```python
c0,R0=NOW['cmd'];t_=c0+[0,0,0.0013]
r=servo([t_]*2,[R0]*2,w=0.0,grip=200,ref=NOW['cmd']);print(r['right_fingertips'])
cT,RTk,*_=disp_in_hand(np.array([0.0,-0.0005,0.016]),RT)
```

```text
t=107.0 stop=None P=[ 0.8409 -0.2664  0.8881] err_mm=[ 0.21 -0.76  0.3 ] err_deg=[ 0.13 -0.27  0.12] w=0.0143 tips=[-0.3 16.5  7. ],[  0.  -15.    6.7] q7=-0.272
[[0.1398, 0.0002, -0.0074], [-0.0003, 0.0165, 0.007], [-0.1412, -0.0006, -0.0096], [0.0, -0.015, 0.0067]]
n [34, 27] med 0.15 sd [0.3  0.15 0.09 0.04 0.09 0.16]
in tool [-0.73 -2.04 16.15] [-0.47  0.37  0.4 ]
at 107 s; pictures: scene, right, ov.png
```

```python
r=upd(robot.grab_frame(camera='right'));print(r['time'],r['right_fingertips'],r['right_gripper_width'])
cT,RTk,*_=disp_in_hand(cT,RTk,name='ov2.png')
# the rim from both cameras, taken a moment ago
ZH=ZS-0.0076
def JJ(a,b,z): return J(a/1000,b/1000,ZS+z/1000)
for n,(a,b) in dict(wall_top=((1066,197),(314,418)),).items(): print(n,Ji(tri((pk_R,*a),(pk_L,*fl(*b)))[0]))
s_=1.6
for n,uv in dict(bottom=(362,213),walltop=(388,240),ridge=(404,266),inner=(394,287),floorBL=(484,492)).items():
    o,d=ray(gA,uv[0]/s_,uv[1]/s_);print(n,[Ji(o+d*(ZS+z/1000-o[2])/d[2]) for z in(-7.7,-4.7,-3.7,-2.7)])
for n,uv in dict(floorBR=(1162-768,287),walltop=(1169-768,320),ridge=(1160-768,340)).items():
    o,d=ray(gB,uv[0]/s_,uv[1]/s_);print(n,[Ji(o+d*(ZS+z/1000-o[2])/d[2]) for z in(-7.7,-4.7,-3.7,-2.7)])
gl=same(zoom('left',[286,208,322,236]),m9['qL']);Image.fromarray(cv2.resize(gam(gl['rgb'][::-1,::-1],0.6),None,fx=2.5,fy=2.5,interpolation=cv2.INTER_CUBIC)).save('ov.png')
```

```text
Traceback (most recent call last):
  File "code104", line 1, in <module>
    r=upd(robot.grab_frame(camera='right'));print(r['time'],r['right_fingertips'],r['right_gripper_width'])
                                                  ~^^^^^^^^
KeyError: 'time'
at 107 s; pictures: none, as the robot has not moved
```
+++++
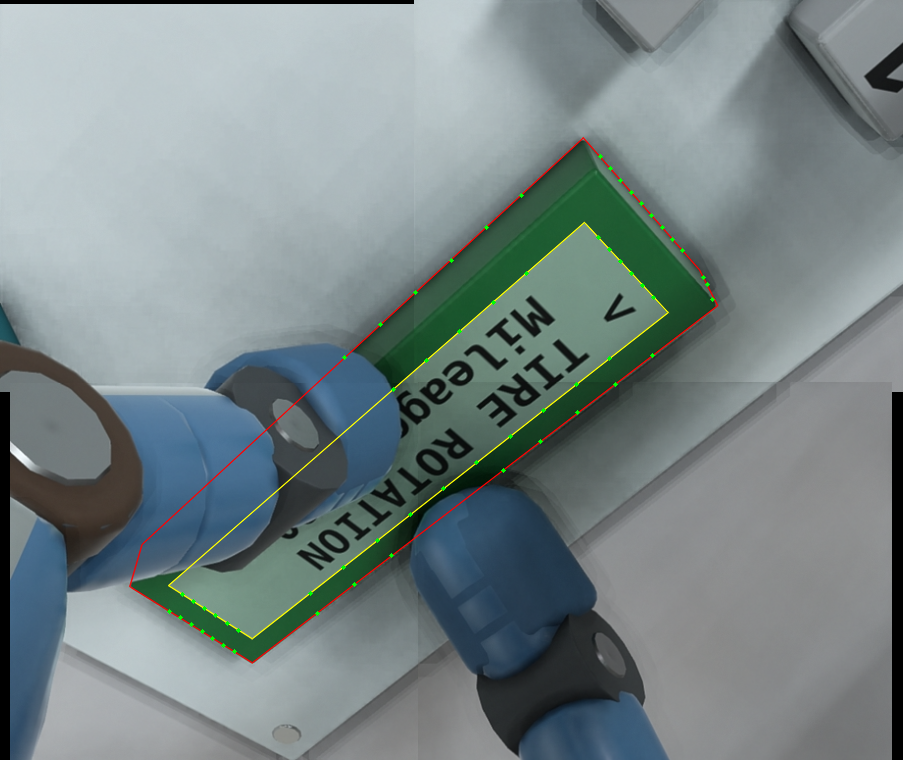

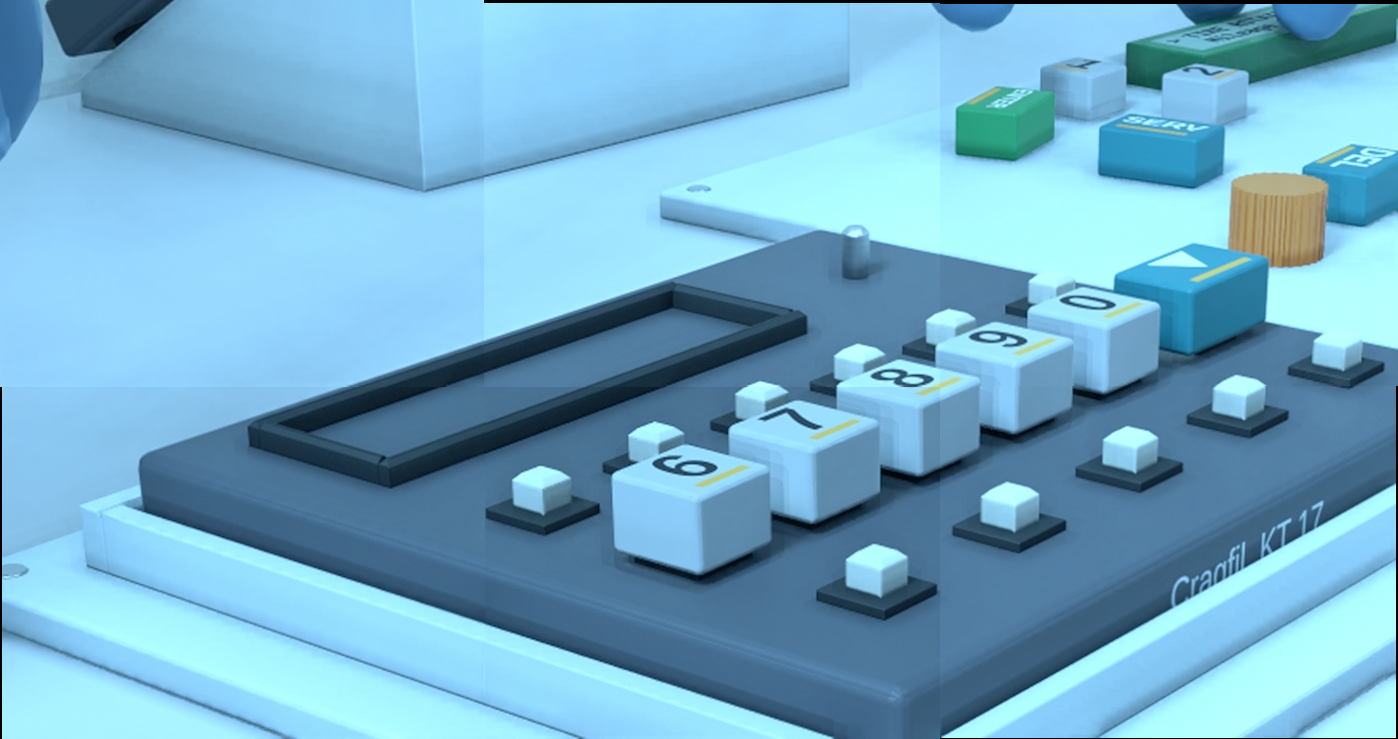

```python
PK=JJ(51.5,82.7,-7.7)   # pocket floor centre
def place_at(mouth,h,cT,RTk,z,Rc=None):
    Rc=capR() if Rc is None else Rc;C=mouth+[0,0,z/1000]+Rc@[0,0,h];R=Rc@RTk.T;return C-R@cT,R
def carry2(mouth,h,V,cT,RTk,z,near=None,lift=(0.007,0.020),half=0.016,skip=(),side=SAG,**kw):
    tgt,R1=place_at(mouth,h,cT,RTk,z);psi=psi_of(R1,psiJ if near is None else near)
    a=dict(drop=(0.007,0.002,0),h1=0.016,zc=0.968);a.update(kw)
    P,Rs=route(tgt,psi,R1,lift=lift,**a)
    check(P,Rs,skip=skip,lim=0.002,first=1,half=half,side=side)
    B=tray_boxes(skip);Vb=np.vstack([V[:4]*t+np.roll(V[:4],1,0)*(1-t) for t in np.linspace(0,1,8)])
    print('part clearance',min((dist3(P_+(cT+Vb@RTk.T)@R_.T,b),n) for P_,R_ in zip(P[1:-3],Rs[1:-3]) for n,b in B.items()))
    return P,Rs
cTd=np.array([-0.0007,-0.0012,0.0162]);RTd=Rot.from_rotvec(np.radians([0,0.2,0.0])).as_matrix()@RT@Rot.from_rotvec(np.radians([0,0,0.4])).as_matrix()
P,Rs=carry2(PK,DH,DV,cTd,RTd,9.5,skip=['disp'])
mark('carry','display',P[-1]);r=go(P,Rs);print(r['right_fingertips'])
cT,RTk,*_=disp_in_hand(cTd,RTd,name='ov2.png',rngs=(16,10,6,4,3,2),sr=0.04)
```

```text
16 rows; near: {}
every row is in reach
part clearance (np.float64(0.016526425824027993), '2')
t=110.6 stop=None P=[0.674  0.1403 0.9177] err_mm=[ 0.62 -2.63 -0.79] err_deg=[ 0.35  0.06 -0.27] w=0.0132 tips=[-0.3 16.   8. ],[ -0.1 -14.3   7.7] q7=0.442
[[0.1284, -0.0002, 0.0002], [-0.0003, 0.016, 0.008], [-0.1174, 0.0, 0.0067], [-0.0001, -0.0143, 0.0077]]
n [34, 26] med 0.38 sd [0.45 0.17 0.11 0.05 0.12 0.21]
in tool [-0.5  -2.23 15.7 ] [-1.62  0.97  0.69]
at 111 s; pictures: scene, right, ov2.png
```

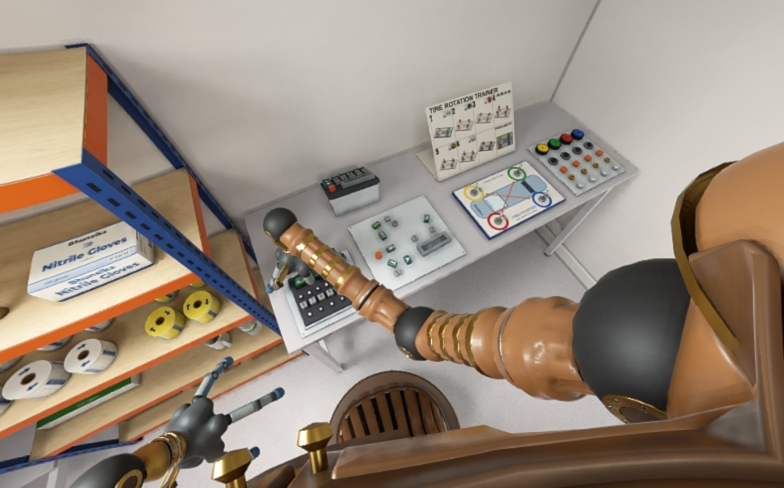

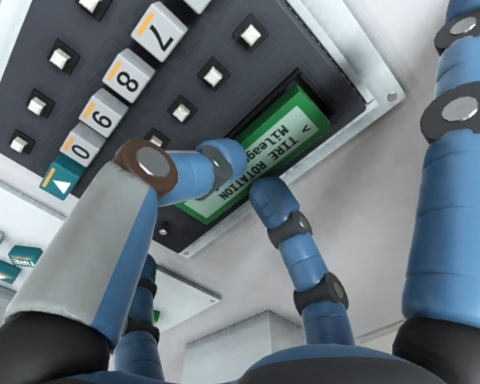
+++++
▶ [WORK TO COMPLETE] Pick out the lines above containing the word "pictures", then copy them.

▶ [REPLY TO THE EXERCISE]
at 107 s; pictures: scene, right, ov.png
at 107 s; pictures: none, as the robot has not moved
at 111 s; pictures: scene, right, ov2.png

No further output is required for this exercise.